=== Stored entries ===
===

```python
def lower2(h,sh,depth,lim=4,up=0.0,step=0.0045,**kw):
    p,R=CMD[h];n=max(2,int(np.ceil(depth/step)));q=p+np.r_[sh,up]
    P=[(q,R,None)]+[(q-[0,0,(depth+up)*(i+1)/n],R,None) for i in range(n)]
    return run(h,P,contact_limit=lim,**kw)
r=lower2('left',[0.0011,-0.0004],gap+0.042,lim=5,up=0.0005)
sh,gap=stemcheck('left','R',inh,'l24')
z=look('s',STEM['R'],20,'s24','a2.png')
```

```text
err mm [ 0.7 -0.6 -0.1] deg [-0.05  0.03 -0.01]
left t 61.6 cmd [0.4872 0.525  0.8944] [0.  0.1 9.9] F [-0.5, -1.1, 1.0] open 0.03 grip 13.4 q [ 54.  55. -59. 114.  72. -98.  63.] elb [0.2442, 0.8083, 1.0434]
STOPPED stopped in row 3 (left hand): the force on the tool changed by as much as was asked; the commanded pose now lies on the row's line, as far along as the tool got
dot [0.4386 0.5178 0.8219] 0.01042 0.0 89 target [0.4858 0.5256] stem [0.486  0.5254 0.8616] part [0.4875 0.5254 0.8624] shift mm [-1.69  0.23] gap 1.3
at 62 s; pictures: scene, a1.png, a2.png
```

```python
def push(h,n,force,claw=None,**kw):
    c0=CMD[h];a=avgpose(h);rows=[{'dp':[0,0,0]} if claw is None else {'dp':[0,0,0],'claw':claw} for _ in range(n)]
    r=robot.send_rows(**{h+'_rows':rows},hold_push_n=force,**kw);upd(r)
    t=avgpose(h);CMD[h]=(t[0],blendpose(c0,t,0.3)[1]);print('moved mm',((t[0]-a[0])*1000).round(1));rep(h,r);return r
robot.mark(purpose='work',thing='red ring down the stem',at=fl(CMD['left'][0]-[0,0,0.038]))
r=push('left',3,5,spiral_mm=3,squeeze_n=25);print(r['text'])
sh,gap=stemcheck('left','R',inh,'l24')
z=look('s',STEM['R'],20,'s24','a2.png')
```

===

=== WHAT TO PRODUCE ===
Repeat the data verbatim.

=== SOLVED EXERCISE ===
```python
def lower2(h,sh,depth,lim=4,up=0.0,step=0.0045,**kw):
    p,R=CMD[h];n=max(2,int(np.ceil(depth/step)));q=p+np.r_[sh,up]
    P=[(q,R,None)]+[(q-[0,0,(depth+up)*(i+1)/n],R,None) for i in range(n)]
    return run(h,P,contact_limit=lim,**kw)
r=lower2('left',[0.0011,-0.0004],gap+0.042,lim=5,up=0.0005)
sh,gap=stemcheck('left','R',inh,'l24')
z=look('s',STEM['R'],20,'s24','a2.png')
```

```text
err mm [ 0.7 -0.6 -0.1] deg [-0.05  0.03 -0.01]
left t 61.6 cmd [0.4872 0.525  0.8944] [0.  0.1 9.9] F [-0.5, -1.1, 1.0] open 0.03 grip 13.4 q [ 54.  55. -59. 114.  72. -98.  63.] elb [0.2442, 0.8083, 1.0434]
STOPPED stopped in row 3 (left hand): the force on the tool changed by as much as was asked; the commanded pose now lies on the row's line, as far along as the tool got
dot [0.4386 0.5178 0.8219] 0.01042 0.0 89 target [0.4858 0.5256] stem [0.486  0.5254 0.8616] part [0.4875 0.5254 0.8624] shift mm [-1.69  0.23] gap 1.3
at 62 s; pictures: scene, a1.png, a2.png
```

```python
def push(h,n,force,claw=None,**kw):
    c0=CMD[h];a=avgpose(h);rows=[{'dp':[0,0,0]} if claw is None else {'dp':[0,0,0],'claw':claw} for _ in range(n)]
    r=robot.send_rows(**{h+'_rows':rows},hold_push_n=force,**kw);upd(r)
    t=avgpose(h);CMD[h]=(t[0],blendpose(c0,t,0.3)[1]);print('moved mm',((t[0]-a[0])*1000).round(1));rep(h,r);return r
robot.mark(purpose='work',thing='red ring down the stem',at=fl(CMD['left'][0]-[0,0,0.038]))
r=push('left',3,5,spiral_mm=3,squeeze_n=25);print(r['text'])
sh,gap=stemcheck('left','R',inh,'l24')
z=look('s',STEM['R'],20,'s24','a2.png')
```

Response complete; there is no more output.